When James Joyce concludes his modernist masterpiece Ulysses with a chapter dedicated to Leopold Bloom’s wife Molly and titled "Penelope", this is not only his final gesture towards the mythological underpinnings of his work. Further to this, Molly Bloom’s stream of consciousness flows through its own heights and depths, all the while offering both a gendered critique of the novel’s adventurous plot and a cathartic moment in the reading experience.
Almost one hundred years later, the adventures of Molly Bloom's stream of consciousness resonate forcefully in Lucy Ellmann's congenial Ducks, Newburyport, which comes as an extensive, 1038-page, one-sentence monologue. Set in the early hours of the morning, when a wife and mother of four is baking cinnamon rolls to add to the family income, this book at once bears no resemblance at all and every resemblance possible to "Penelope". Evoking an explicit feminist agenda, the unnamed narrator becomes Everywoman, like Molly Bloom, and her insights may be judged the first encyclopedic narrative by a woman author, comparable to Joyce’s Ulysses.

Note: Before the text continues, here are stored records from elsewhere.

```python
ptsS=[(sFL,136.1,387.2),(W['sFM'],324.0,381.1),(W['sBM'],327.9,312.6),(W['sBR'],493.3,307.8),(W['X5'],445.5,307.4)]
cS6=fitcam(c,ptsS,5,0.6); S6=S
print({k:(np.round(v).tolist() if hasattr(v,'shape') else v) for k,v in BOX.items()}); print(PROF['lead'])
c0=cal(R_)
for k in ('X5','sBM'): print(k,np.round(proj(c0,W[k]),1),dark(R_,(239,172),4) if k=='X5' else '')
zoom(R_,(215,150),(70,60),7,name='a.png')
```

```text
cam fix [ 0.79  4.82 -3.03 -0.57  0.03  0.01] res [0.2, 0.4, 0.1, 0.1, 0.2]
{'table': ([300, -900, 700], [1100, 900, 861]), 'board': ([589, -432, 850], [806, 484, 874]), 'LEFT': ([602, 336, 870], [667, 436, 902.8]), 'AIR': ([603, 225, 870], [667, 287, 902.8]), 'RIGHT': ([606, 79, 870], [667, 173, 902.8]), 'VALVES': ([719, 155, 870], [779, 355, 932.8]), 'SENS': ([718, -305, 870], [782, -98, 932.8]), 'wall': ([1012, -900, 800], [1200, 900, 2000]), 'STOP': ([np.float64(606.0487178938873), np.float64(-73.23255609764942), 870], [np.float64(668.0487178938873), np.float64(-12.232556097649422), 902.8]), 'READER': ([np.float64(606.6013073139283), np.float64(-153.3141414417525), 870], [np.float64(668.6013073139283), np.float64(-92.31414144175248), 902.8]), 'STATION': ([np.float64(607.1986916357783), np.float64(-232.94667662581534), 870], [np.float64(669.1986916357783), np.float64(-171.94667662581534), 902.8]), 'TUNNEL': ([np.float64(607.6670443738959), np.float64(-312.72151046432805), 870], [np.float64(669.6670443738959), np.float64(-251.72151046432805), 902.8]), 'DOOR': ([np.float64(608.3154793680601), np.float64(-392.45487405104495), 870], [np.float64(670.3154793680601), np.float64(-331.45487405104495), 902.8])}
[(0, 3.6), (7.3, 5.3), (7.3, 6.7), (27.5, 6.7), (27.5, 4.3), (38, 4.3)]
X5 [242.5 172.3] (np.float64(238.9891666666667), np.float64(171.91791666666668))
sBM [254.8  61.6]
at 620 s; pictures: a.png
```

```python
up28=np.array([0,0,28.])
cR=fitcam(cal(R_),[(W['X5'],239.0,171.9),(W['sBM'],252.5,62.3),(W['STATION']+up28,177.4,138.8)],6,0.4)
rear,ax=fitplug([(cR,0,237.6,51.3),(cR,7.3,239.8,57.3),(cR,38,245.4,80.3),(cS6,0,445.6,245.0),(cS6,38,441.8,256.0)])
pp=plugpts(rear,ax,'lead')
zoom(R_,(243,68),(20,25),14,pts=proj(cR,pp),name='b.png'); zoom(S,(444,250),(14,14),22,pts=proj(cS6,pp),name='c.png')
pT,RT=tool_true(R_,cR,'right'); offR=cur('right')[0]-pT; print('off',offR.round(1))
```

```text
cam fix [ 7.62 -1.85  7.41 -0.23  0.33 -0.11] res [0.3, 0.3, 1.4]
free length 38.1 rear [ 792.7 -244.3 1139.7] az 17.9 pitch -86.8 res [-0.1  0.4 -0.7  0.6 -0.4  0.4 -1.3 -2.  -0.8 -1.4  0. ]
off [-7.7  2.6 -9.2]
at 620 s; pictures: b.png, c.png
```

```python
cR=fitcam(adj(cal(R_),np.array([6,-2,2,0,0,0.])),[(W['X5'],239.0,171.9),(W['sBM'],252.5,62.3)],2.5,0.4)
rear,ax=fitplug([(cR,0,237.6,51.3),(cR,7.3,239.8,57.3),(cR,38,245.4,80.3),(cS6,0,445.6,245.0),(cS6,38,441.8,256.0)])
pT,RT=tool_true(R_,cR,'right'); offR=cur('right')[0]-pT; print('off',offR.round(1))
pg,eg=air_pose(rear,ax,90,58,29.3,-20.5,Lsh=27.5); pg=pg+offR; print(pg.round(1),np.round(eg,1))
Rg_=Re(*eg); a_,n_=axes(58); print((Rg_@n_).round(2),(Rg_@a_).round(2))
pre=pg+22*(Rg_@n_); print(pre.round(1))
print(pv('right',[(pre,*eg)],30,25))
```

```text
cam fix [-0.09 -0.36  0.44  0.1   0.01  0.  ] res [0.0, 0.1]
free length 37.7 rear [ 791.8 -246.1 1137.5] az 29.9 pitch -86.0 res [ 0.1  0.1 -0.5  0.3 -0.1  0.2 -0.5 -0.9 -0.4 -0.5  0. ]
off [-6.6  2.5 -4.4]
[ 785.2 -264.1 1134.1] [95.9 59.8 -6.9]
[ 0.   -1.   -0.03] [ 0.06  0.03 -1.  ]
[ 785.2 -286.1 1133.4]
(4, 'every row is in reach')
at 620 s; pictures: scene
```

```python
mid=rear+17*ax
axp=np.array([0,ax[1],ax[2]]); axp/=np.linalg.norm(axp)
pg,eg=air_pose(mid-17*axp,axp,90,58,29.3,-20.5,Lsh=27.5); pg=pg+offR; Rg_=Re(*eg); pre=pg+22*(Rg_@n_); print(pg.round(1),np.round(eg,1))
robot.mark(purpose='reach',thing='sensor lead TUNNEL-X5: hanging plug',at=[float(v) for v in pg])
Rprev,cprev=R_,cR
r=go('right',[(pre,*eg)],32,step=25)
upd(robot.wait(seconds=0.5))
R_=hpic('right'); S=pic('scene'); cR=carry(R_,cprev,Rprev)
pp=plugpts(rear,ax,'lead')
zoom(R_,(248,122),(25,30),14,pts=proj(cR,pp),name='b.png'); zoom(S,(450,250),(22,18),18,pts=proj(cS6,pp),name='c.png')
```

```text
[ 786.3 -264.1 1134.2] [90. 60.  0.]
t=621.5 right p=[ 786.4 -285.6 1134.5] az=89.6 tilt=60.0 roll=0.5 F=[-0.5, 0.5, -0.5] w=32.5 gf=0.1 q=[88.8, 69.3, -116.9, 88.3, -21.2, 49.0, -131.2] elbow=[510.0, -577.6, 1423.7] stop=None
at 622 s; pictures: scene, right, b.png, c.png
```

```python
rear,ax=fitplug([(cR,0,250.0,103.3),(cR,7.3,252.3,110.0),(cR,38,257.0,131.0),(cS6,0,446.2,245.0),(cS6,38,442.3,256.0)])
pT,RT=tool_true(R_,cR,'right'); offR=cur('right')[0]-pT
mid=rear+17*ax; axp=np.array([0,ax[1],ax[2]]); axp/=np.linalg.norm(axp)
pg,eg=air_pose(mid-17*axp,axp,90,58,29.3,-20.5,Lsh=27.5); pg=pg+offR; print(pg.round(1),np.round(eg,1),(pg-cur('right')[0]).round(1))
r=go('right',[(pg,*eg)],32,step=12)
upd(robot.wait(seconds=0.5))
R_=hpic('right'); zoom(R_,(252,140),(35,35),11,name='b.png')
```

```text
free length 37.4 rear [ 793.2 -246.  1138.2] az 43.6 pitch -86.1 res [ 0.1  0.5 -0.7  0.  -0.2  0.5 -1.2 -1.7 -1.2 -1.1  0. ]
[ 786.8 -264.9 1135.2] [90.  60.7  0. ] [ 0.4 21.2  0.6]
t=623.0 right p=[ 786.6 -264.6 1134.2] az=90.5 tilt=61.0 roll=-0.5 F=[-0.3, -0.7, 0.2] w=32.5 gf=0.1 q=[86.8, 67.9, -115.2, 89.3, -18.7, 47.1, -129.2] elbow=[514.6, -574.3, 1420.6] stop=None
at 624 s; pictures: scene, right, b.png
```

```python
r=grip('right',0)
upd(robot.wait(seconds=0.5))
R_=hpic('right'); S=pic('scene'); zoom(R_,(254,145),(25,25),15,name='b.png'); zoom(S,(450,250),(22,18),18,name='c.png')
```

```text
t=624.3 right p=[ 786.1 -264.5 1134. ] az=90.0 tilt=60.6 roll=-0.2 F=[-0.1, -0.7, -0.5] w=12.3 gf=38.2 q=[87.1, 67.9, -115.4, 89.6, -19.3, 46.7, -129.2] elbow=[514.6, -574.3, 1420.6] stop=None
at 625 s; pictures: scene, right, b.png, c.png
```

In this seminar, we will explore both texts – ”Penelope” and Ducks, Newburyport
– for their women's stories adventures: for their renderings of
waiting, for the heights and depths of their modernist stream of
consciousness, for their articulations of womanhood, motherhood, and
gender politics, as well as for their all-encompassing commentaries on
life, death, and everything in-between.
Based on the premises of artistic research, we will respond to these works in reading and writing with literature, that is: by creatively writing our own literary pieces in response to our reading experiences. Reflecting on the adventures of our own writing processes, we will bring together methods of genetic criticism with contemporary theories of craft and creativity.
This seminar contains a creative writing component: in our creative writing responses to "Penelope" and "Ducks, Newburyport", we will be exploring Stream of Consciousness techniques as well as the writerly processes of writing and re-writing.
This seminar requires students to complete self-study assignments on moodle and to participate in regular video conference sessions on webex.